Implementing treatment-selection rules for multi-arm multi-stage trials using nstage

Session

Multi-arm multi-stage (MAMS) randomised trial designs offer an efficient and practical framework for addressing multiple research questions. Typically, standard MAMS designs employ pre-specified interim stopping boundaries based on lack-of-benefit and/or over-whelming efficacy. To facilitate implementation, we have developed nstage suite of commands, which calculates the required sample sizes and trial timelines for a MAMS design.

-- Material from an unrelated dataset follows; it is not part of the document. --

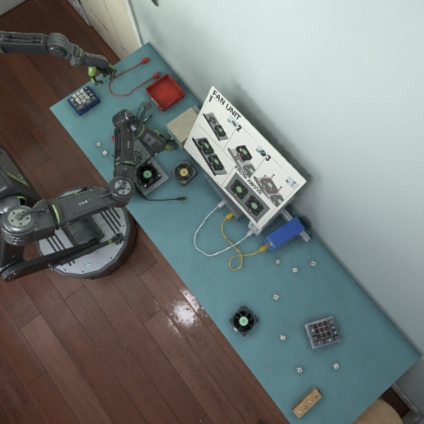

In this talk, we introduce the MAMS selection design, integrating an additional treatment selection rule to restrict the number of research arms progressing to subsequent stages, in the event all demonstrate a promising treatment effect at interim analyses. The MAMS selection design streamlines the trial process by merging traditionally early-phase treatment selection with the late-phase confirmatory trial. As a result, it gains efficiency over the standard MAMS design by reducing overall trial timelines and required sample sizes. We present an update to the nstagebin Stata command which incorporates this additional layer of adaptivity, calculates required sample sizes, trial timelines, and overall familywise type I error rate and power for MAMS selection designs.

Finally, we illustrate how a MAMS selection design can be implemented using the nstage suite of commands and outline its advantages, using the ongoing trials in surgery (ROSSINI-2) and maternal health (WHO RED).